Steve always had profound faith that as computers got better and better, their magic would become accessible to regular folks. His faith usually proved visionary, but in this case he was embarrassingly wrong, or at the very least he was decades ahead of his time, which is too far ahead for an investor pouring millions of his own dollars into a company.

“The fundamental problem was that the market for 3-D was always small because it’s highly sophisticated,” says Adobe’s John Warnock. “It’s just hard stuff, extremely hard, but that’s why the Pixar engineers get off on it. Artists usually don’t relate to it. Three-D is a different mindset. You have to be a storyteller, cameraman, modeler, artist, and a mathematician as well to some extent. You have to create algorithms and procedures. If you’re Ed Catmull you can do that stuff, but if you’re almost anyone else, you can’t.”

Looking back, John Warnock says that what Steve Jobs was trying to do at Pixar was like “trying to mass produce a Stradivarius.” A virtuoso like Midori could play one of the perfectly crafted violins and produce tones of subtle, nuanced beauty. But giving Strads to millions of music students wouldn’t make them into Midoris. And giving Pixar’s software to everyday artists wouldn’t make them into Oscar winners like John Lasseter.

One of Steve’s most cherished beliefs was that people could do great things if you gave them great tools, which was a noble sentiment, and often true, but it was also true that in many fields people also needed extraordinary talent and hard training to do great things. That was the case with 3-D computer art, but Steve stubbornly persisted. “Steve was always trying to figure out why the Adobe model didn’t work for Pixar,” recalls Pam Kerwin.

• • •

IN THE LATE 1980S Steve had wanted to kill Pixar’s five-person animation team because it didn’t turn a profit. They saved their jobs by winning the Oscar for Tin Toy in the spring of 1989, but even afterward, Steve implored them to find a way to make money. Ralph Guggenheim, who managed the small group, came up with a strategy: They would hire themselves out to make television commercials, which would bring in plenty of cash while they kept improving the state-of-the-art in 3-D animation. Then they would try to produce a half-hour television special, probably for the Christmas season.

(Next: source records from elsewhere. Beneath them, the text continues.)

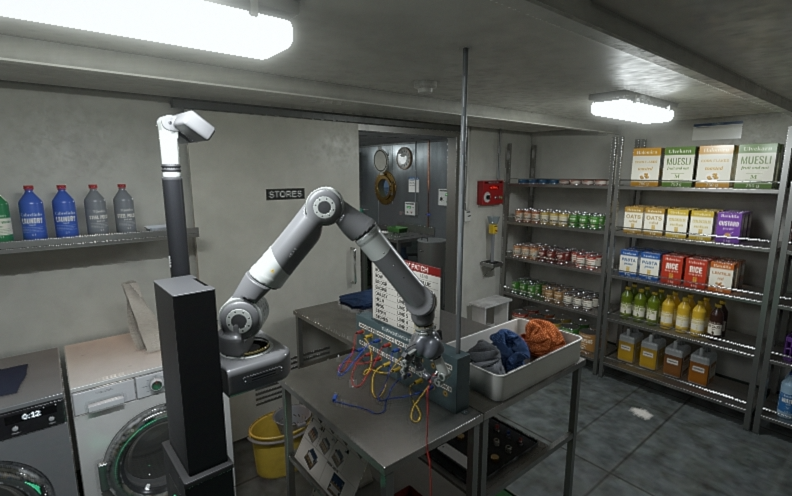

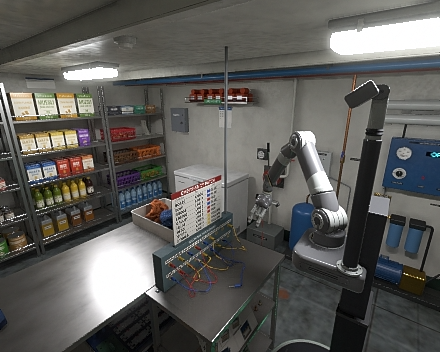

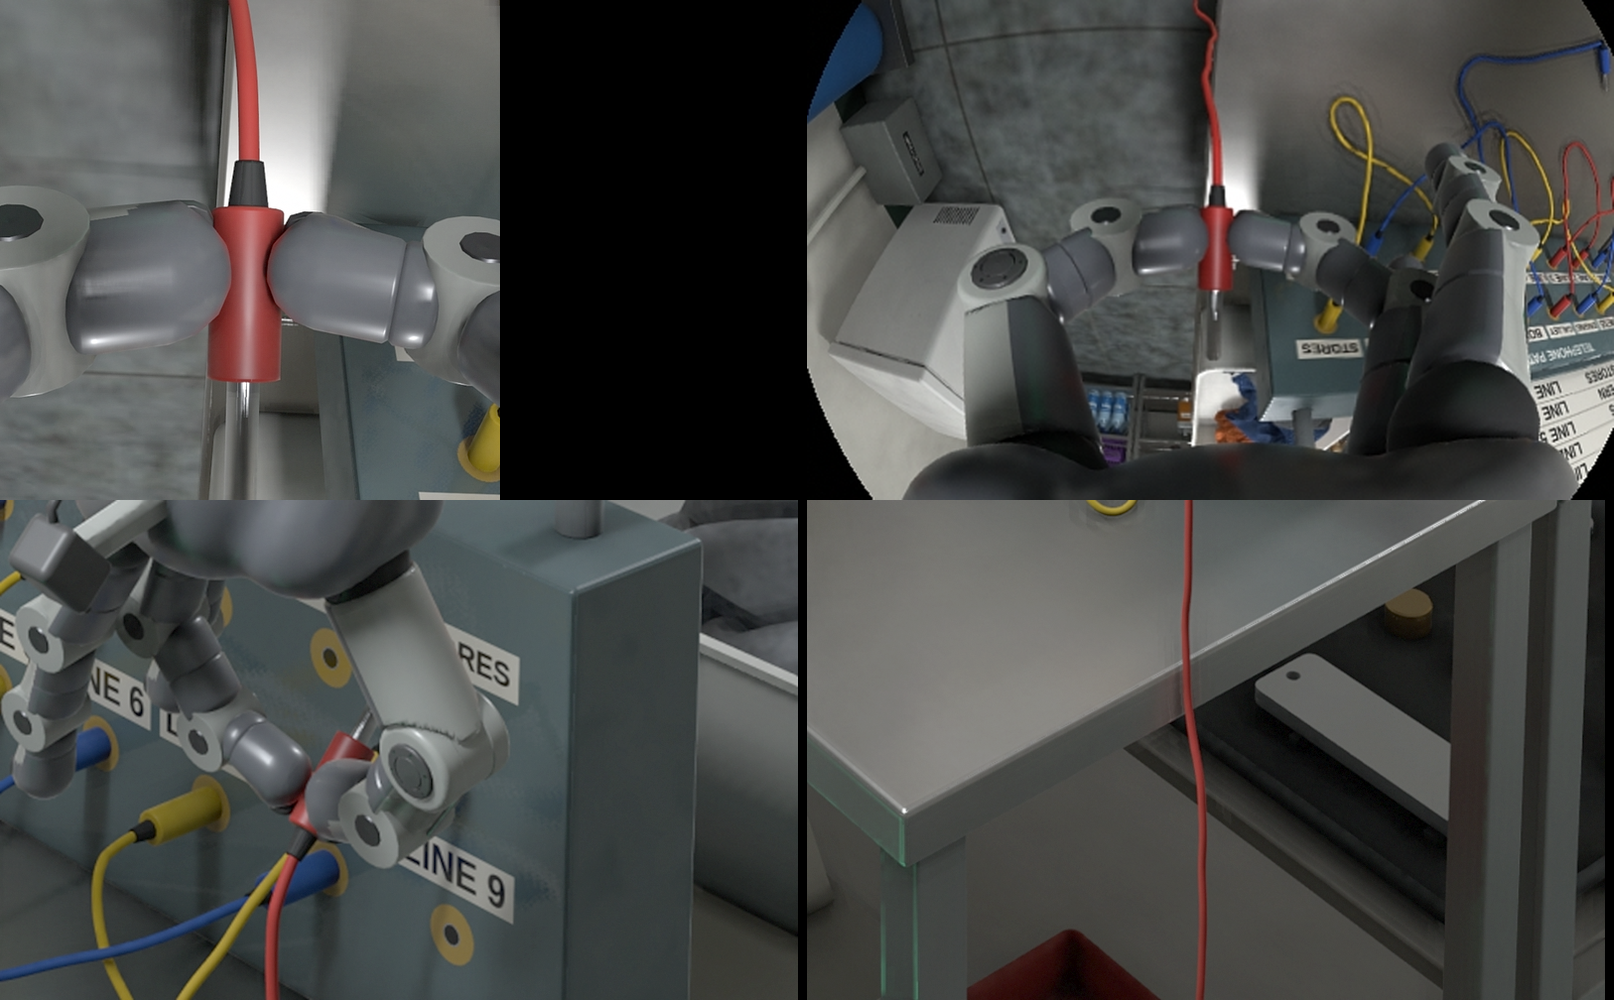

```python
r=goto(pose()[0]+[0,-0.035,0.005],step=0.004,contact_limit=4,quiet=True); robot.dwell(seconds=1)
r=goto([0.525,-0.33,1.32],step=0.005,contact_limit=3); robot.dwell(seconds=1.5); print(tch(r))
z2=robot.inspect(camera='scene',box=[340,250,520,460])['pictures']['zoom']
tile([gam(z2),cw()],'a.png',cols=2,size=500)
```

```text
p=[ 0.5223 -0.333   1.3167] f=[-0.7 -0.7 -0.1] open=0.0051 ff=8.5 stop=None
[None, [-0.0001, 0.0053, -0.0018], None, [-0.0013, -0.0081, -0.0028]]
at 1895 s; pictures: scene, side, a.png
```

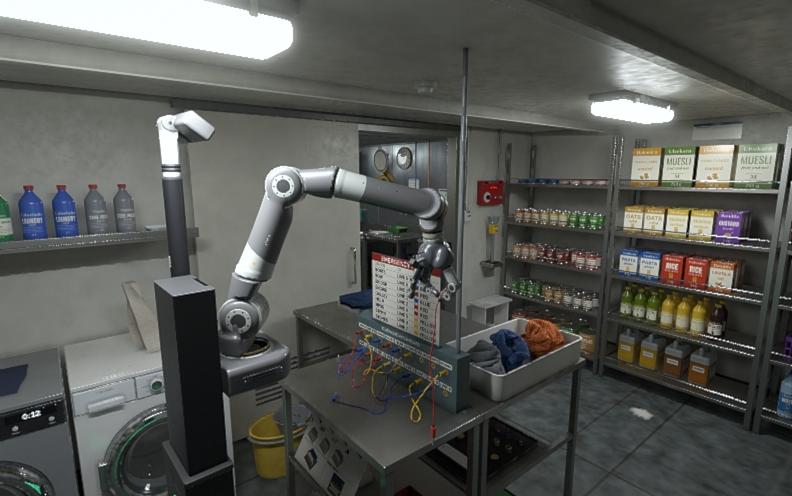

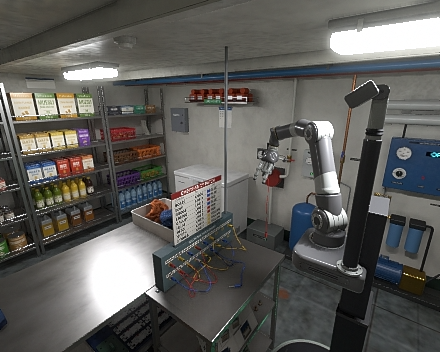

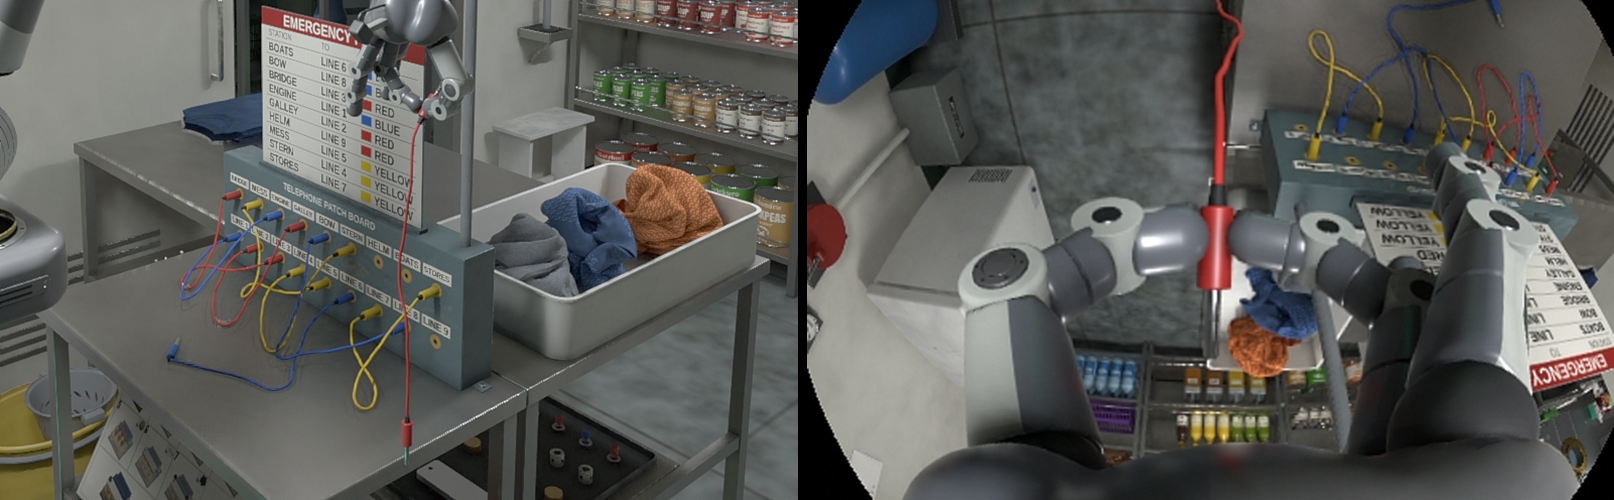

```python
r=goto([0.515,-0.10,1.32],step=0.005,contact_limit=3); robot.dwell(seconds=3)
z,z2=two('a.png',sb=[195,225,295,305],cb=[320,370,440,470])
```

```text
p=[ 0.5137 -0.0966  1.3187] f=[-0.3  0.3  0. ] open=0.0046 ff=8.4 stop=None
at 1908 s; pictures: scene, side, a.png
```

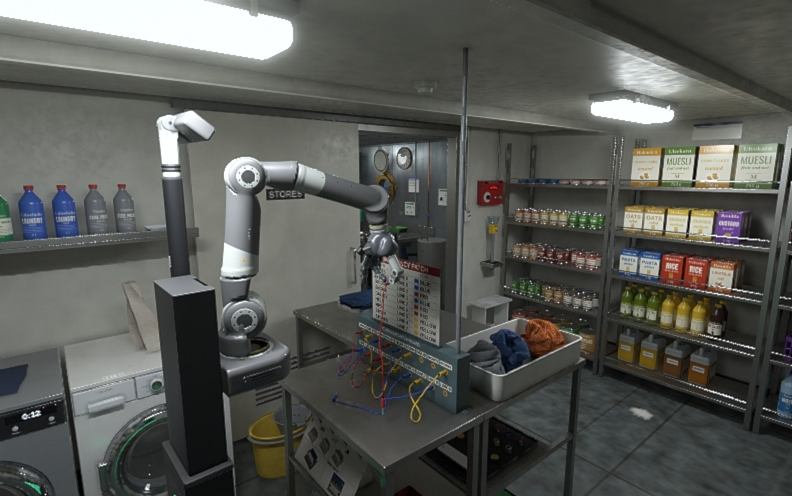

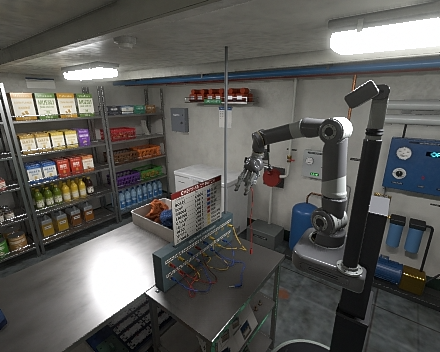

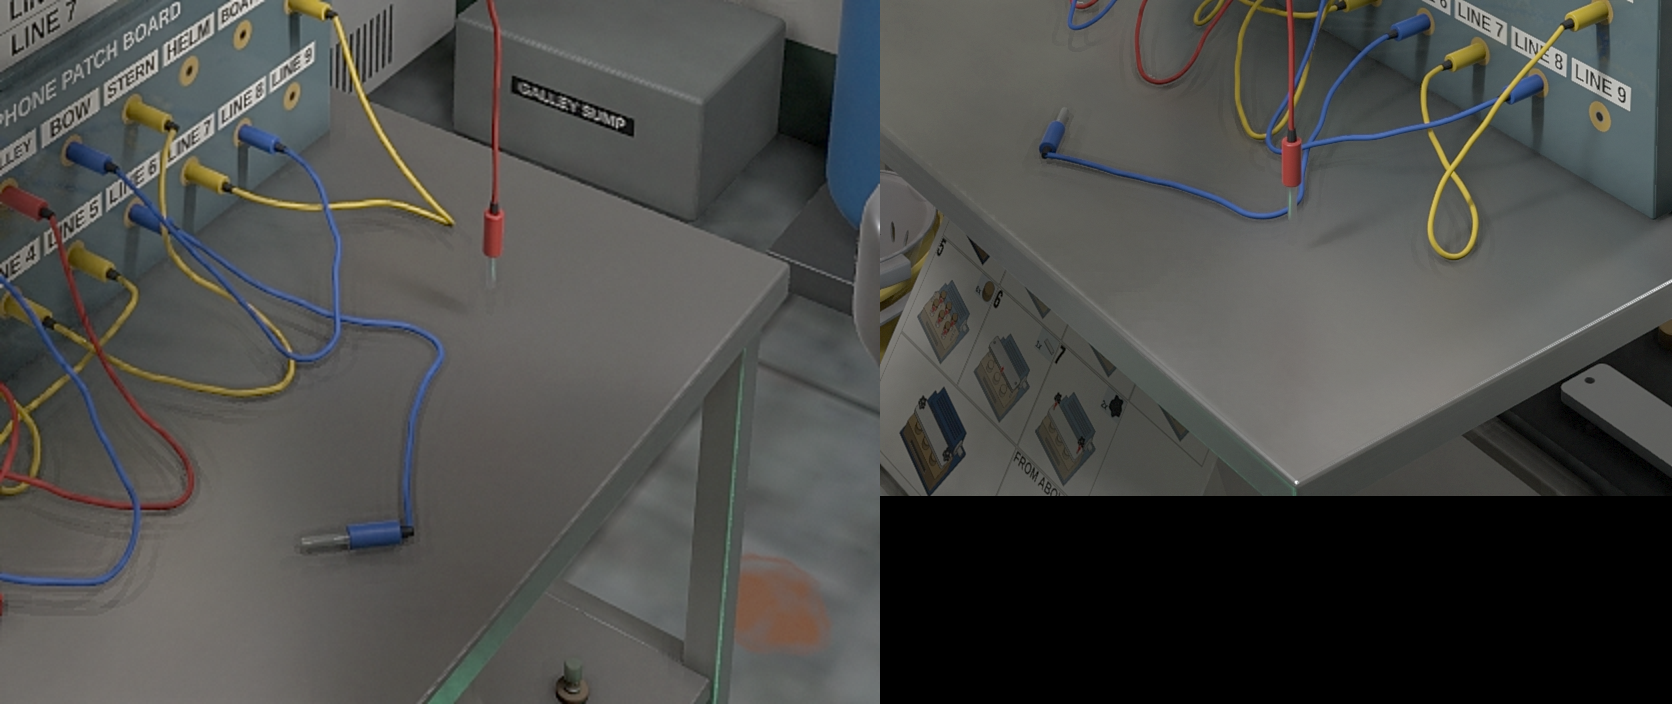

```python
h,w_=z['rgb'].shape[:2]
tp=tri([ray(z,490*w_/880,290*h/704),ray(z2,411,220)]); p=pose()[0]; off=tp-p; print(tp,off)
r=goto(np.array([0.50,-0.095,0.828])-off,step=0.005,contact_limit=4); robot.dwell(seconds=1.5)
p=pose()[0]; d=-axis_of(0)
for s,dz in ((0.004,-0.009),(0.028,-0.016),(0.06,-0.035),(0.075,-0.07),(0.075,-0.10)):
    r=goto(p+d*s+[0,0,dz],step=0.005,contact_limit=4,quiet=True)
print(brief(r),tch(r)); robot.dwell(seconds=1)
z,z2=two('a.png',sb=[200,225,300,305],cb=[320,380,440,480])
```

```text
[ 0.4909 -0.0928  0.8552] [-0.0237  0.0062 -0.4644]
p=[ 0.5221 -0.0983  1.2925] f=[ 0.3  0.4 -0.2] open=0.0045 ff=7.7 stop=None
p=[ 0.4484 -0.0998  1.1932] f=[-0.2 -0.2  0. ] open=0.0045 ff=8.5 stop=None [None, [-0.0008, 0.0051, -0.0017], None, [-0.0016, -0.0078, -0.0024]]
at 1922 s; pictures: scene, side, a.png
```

And eventually, they would fulfill Ed’s dream—now entering its third decade—of making a feature-length film with computers.

Steve approved the plan. It also appealed to the ambitions of John Lasseter, who was being recruited relentlessly by his former employer, Disney. John was still in his thirties, and he told Ralph that he didn’t want to spend the rest of his life winning the Oscars for short films. He wanted a chance to win for best director of a feature film. Ralph’s plan gave them a way to sustain themselves until they could break into features.

As John worked on his next wonderfully creative short for Siggraph, Knick-Knack, which carried forward his obsession with children’s toys, Ralph negotiated a deal with a San Francisco advertising studio called Colossal Pictures. Despite its grandiose name, Colossal was actually a smallish startup, but it had gained notoriety for its “blendo” technique of blending animation with live-action video. Pixar could craft the animation while Colossal shot the live actors and then combined it all into a seamless creation.

They signed the deal in July 1989. The following month, the Pixar crew went to the Siggraph convention, where Steve was scheduled to receive an award for computer graphics visionary of the year and to give an acceptance speech. Steve refused to show up for the rehearsal of the awards ceremony, so Lisa MacKenzie, a Pixar marketing executive, went in his place. Later, when it came time for his actual speech, Steve wasn’t there.

Lisa’s boss, Barbara Barza, began to panic.